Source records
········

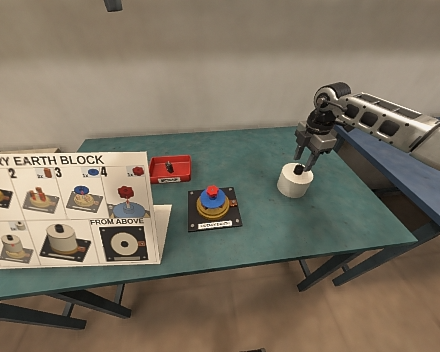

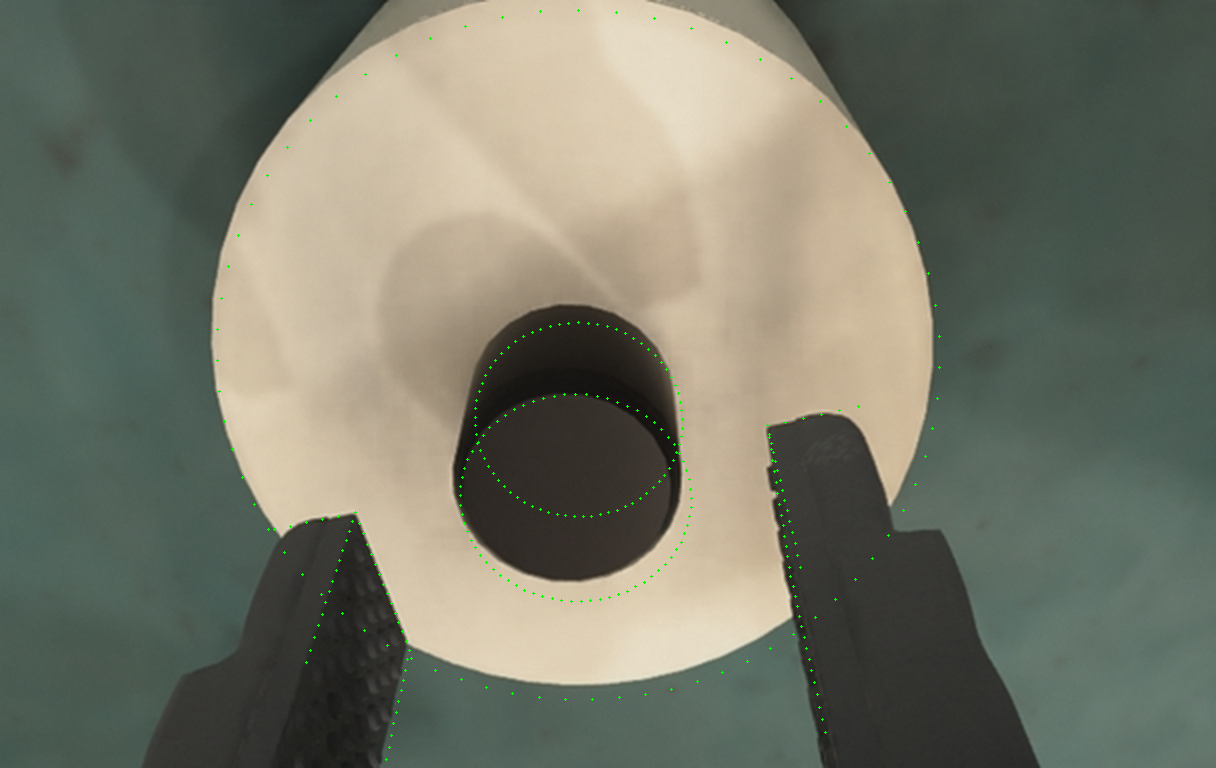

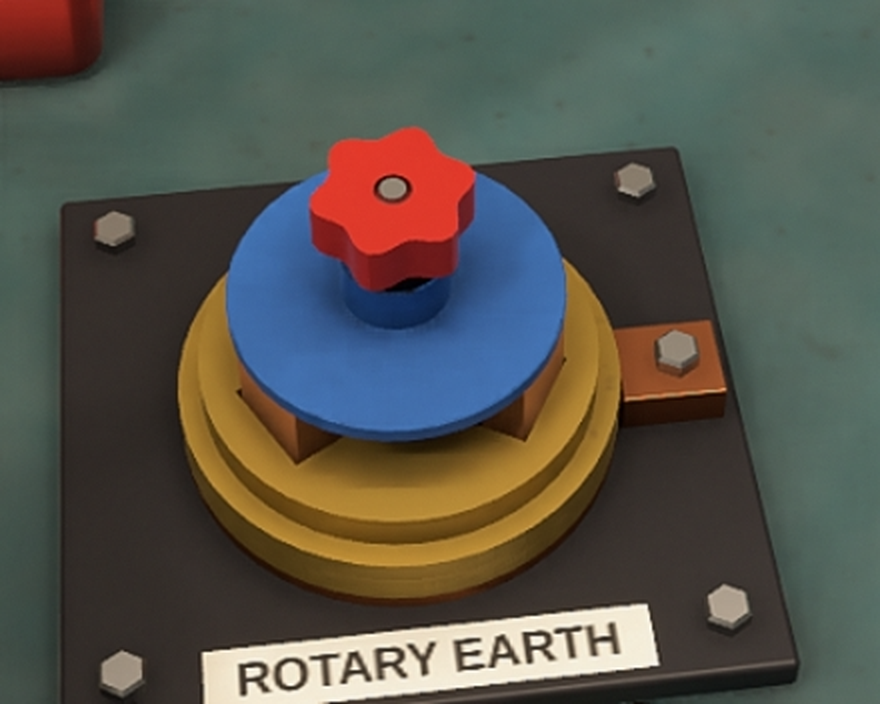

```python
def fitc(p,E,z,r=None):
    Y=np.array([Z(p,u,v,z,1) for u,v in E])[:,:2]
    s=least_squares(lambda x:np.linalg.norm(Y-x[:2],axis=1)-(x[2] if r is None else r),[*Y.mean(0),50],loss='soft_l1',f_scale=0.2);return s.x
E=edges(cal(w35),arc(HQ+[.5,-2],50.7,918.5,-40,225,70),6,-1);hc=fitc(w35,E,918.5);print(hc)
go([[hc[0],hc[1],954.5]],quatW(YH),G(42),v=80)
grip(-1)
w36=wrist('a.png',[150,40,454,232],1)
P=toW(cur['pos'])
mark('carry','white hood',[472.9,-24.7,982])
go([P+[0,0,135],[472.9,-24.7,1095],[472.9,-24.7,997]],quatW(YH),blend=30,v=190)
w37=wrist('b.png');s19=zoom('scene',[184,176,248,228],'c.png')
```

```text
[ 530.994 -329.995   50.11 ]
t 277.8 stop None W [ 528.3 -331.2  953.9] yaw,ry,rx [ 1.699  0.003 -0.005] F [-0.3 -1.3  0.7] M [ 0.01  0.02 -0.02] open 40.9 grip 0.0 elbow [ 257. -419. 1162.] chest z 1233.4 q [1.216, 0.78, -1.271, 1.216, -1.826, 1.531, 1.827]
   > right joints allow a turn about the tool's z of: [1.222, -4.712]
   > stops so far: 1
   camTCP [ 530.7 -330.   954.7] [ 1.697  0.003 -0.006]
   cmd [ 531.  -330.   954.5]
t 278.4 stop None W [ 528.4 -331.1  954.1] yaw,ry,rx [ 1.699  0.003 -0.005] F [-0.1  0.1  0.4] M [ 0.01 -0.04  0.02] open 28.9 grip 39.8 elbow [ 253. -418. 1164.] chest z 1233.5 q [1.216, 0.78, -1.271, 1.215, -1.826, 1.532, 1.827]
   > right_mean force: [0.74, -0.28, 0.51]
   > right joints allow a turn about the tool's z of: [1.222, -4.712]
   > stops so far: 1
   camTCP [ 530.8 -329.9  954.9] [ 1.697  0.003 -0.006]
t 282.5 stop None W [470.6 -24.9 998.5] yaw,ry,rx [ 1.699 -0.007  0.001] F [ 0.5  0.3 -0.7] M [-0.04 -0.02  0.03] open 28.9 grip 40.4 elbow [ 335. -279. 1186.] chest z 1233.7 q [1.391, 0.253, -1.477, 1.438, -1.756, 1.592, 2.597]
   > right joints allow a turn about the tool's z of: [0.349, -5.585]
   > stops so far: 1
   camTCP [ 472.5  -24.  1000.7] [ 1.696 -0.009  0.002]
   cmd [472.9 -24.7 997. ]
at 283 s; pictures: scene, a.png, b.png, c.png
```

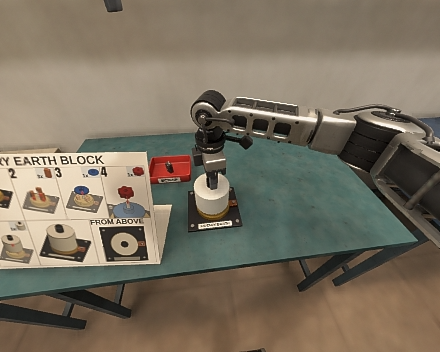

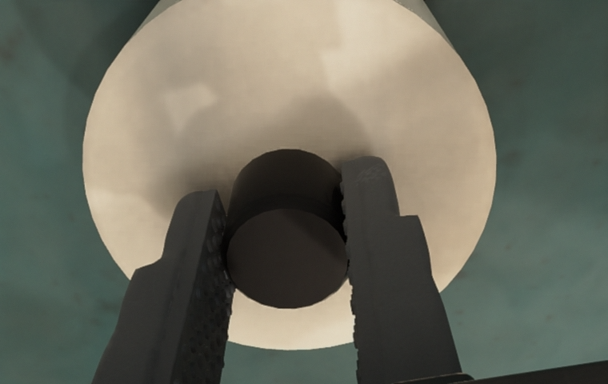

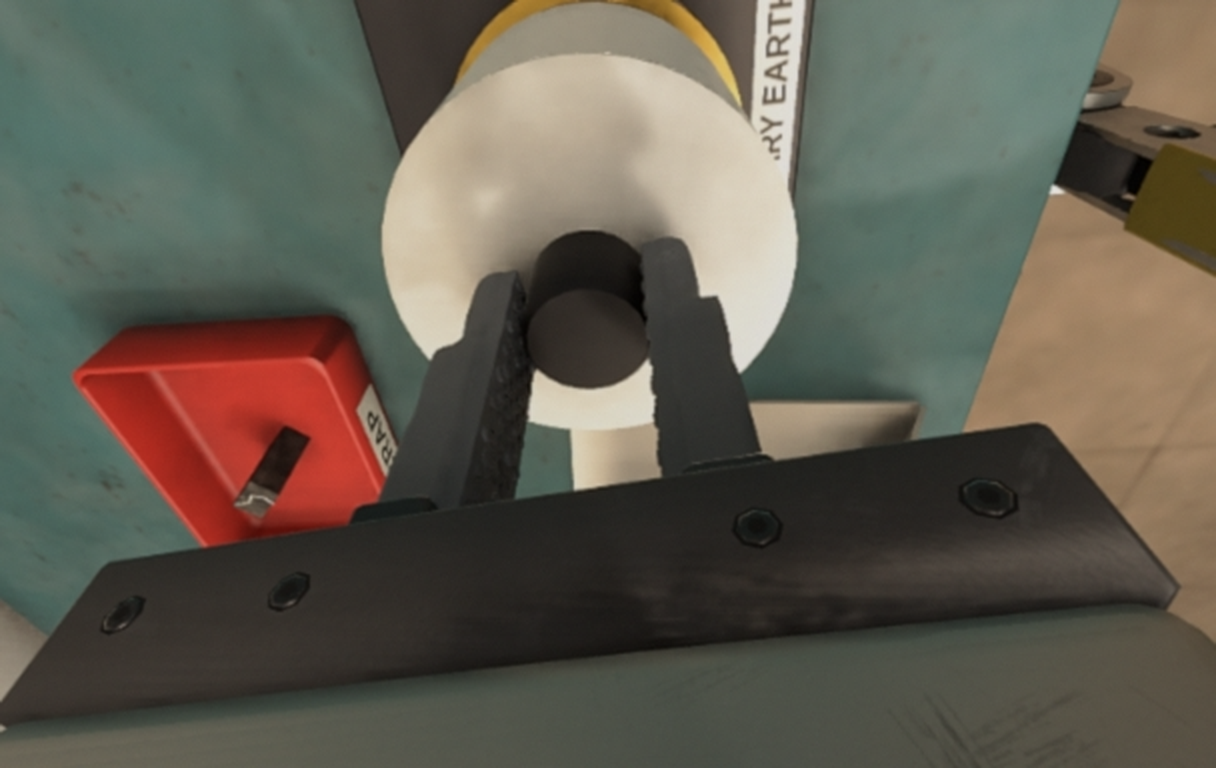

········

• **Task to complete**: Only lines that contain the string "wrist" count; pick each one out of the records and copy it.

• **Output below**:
w36=wrist('a.png',[150,40,454,232],1)
w37=wrist('b.png');s19=zoom('scene',[184,176,248,228],'c.png')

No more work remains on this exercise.